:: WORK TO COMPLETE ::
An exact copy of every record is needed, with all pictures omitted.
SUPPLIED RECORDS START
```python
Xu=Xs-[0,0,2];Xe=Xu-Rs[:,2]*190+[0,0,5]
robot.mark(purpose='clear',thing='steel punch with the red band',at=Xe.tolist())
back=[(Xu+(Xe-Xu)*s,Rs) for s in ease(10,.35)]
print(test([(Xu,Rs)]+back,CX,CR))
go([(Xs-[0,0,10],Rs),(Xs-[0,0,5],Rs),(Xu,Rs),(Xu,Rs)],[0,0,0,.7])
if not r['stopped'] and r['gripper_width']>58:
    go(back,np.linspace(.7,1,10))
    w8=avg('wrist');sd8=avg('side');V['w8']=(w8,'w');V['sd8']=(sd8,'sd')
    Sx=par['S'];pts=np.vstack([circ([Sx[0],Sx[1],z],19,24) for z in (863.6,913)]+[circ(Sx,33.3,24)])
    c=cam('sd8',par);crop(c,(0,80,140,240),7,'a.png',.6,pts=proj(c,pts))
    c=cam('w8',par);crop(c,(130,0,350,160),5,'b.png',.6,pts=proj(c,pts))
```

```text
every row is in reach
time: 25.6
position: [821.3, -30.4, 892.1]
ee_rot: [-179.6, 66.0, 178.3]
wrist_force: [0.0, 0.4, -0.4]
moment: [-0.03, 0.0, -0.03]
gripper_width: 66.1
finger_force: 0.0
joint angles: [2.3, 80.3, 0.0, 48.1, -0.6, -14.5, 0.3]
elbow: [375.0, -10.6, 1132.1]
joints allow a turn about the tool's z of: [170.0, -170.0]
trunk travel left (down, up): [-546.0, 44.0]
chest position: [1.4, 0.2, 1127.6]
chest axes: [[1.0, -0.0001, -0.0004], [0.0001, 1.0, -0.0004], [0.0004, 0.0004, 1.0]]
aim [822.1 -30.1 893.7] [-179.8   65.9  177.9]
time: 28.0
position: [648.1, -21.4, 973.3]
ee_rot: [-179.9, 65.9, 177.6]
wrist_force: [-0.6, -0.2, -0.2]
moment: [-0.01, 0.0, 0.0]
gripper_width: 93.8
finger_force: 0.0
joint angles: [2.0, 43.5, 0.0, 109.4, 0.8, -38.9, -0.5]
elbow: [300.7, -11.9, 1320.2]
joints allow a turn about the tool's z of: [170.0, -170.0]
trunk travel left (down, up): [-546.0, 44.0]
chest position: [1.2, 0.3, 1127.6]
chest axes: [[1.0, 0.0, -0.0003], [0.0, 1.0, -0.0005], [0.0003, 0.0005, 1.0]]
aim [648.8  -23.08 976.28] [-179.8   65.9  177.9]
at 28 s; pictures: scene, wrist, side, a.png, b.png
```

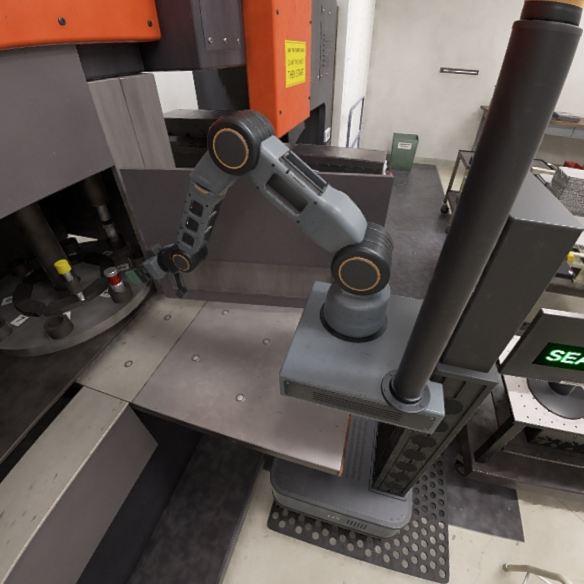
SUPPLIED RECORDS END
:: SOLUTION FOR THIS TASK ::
```python
Xu=Xs-[0,0,2];Xe=Xu-Rs[:,2]*190+[0,0,5]
robot.mark(purpose='clear',thing='steel punch with the red band',at=Xe.tolist())
back=[(Xu+(Xe-Xu)*s,Rs) for s in ease(10,.35)]
print(test([(Xu,Rs)]+back,CX,CR))
go([(Xs-[0,0,10],Rs),(Xs-[0,0,5],Rs),(Xu,Rs),(Xu,Rs)],[0,0,0,.7])
if not r['stopped'] and r['gripper_width']>58:
    go(back,np.linspace(.7,1,10))
    w8=avg('wrist');sd8=avg('side');V['w8']=(w8,'w');V['sd8']=(sd8,'sd')
    Sx=par['S'];pts=np.vstack([circ([Sx[0],Sx[1],z],19,24) for z in (863.6,913)]+[circ(Sx,33.3,24)])
    c=cam('sd8',par);crop(c,(0,80,140,240),7,'a.png',.6,pts=proj(c,pts))
    c=cam('w8',par);crop(c,(130,0,350,160),5,'b.png',.6,pts=proj(c,pts))
```

```text
every row is in reach
time: 25.6
position: [821.3, -30.4, 892.1]
ee_rot: [-179.6, 66.0, 178.3]
wrist_force: [0.0, 0.4, -0.4]
moment: [-0.03, 0.0, -0.03]
gripper_width: 66.1
finger_force: 0.0
joint angles: [2.3, 80.3, 0.0, 48.1, -0.6, -14.5, 0.3]
elbow: [375.0, -10.6, 1132.1]
joints allow a turn about the tool's z of: [170.0, -170.0]
trunk travel left (down, up): [-546.0, 44.0]
chest position: [1.4, 0.2, 1127.6]
chest axes: [[1.0, -0.0001, -0.0004], [0.0001, 1.0, -0.0004], [0.0004, 0.0004, 1.0]]
aim [822.1 -30.1 893.7] [-179.8   65.9  177.9]
time: 28.0
position: [648.1, -21.4, 973.3]
ee_rot: [-179.9, 65.9, 177.6]
wrist_force: [-0.6, -0.2, -0.2]
moment: [-0.01, 0.0, 0.0]
gripper_width: 93.8
finger_force: 0.0
joint angles: [2.0, 43.5, 0.0, 109.4, 0.8, -38.9, -0.5]
elbow: [300.7, -11.9, 1320.2]
joints allow a turn about the tool's z of: [170.0, -170.0]
trunk travel left (down, up): [-546.0, 44.0]
chest position: [1.2, 0.3, 1127.6]
chest axes: [[1.0, 0.0, -0.0003], [0.0, 1.0, -0.0005], [0.0003, 0.0005, 1.0]]
aim [648.8  -23.08 976.28] [-179.8   65.9  177.9]
at 28 s; pictures: scene, wrist, side, a.png, b.png
```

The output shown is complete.